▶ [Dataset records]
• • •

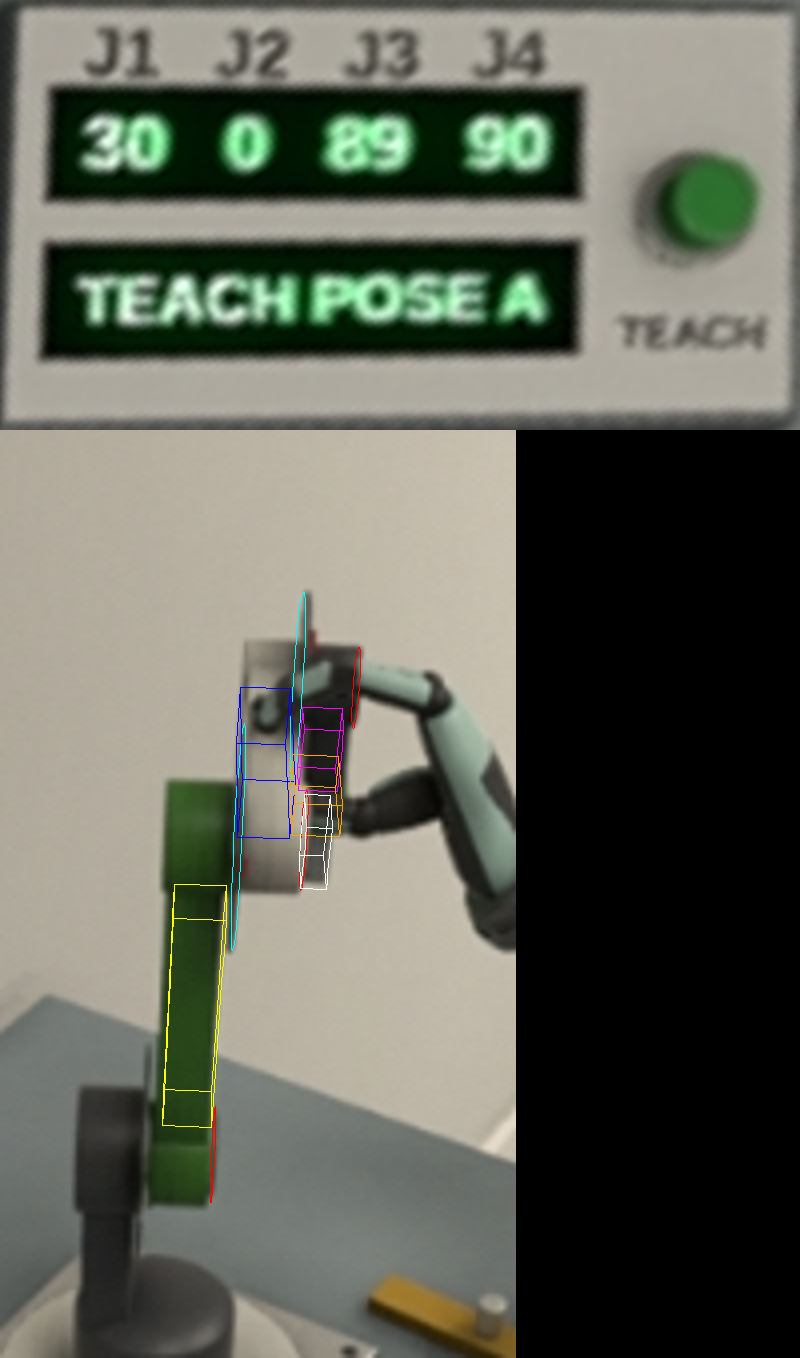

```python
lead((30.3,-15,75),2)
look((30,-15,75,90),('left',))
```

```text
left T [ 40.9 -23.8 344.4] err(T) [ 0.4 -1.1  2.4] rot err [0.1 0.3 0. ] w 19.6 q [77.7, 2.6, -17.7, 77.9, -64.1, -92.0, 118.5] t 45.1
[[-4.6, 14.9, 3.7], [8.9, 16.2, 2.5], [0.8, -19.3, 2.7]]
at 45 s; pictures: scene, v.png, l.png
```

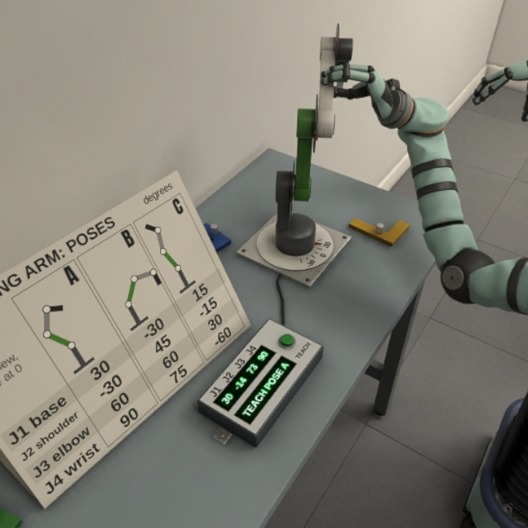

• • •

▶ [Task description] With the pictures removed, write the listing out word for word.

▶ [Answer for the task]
```python
lead((30.3,-15,75),2)
look((30,-15,75,90),('left',))
```

```text
left T [ 40.9 -23.8 344.4] err(T) [ 0.4 -1.1  2.4] rot err [0.1 0.3 0. ] w 19.6 q [77.7, 2.6, -17.7, 77.9, -64.1, -92.0, 118.5] t 45.1
[[-4.6, 14.9, 3.7], [8.9, 16.2, 2.5], [0.8, -19.3, 2.7]]
at 45 s; pictures: scene, v.png, l.png
```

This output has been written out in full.